Secretary General of the Social Democratic Party
- Incumbent
- Assumed office 27 June 2025
- Leader: Bärbel Bas Lars Klingbeil
- Preceded by: Matthias Miersch

Member of the Bundestag for Lübeck
- Incumbent
- Assumed office 29 September 2021
- Preceded by: Claudia Schmidtke

Personal details
- Born: 16 August 1991 (age 35) Lübeck, Schleswig-Holstein, Germany
- Party: SPD (since 2007)
- Alma mater: University of Hamburg

= Tim Klüssendorf =

German politician (born 1991)

Tim Klüssendorf (born 16 August 1991) is a German economist and politician of the Social Democratic Party of Germany (SPD). He has been serving as a member of the Bundestag since the 2021 federal election, representing Lübeck, and has been the General Secretary of the SPD since June 2025. Klüssendorf is associated with the party's left wing and served as a spokesperson for the Parlamentarische Linke until 2025.

== Early life ==
Klüssendorf was born in Lübeck, Schleswig-Holstein, into a family of craftsmen.

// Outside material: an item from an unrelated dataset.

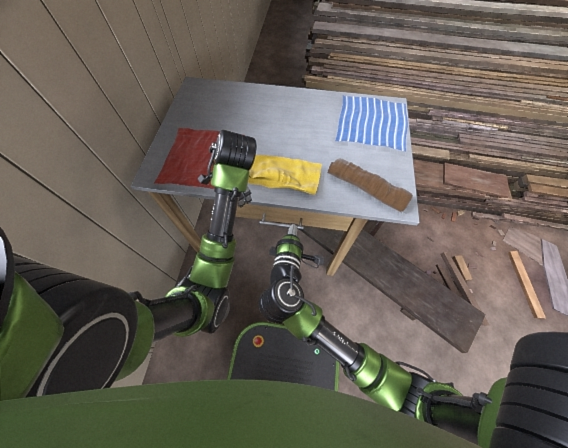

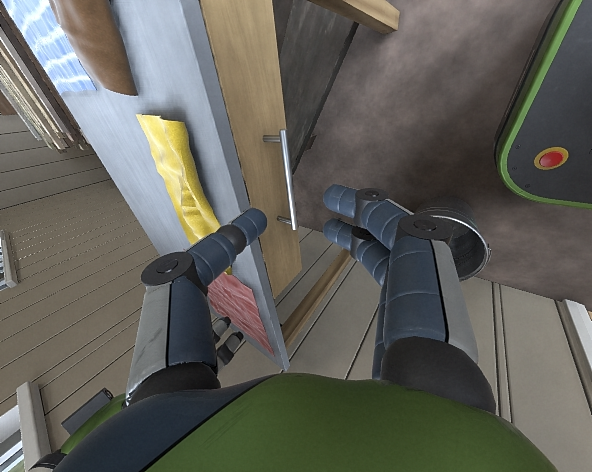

After completing his Abitur at the Ernestinenschule in 2011, and performing a year of voluntary service with the Lübecker Jugendring, he studied at the University of Hamburg. He earned a Bachelor of Science in economics in 2015, and a Master of Science in business administration in 2018.

== Political career ==
Klüssendorf joined the SPD in 2007, motivated by opposition to right-wing extremism in Lübeck. He served as chairperson of the Jusos Lübeck from 2010 to 2012 and was elected to the City Council in 2013, serving until 2018. During this time, he chaired the Youth Welfare Committee. From 2018 to 2021, Klüssendorf worked as a personal assistant to Lübeck Mayor Jan Lindenau.

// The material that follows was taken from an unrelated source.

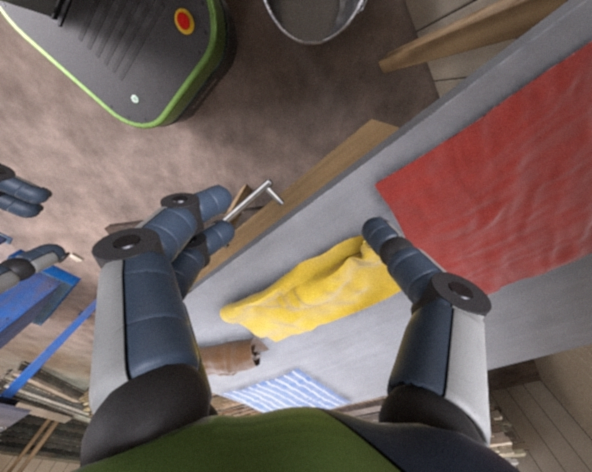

In the 2021 German federal election, Klüssendorf won the Lübeck constituency, defeating CDU incumbent Claudia Schmidtke. He became a full member of the Finance Committee and a deputy member of the Digital Committee.

He is considered part of the party's left wing and has served as a spokesperson for the Parlamentarische Linke from 2024 to 2025.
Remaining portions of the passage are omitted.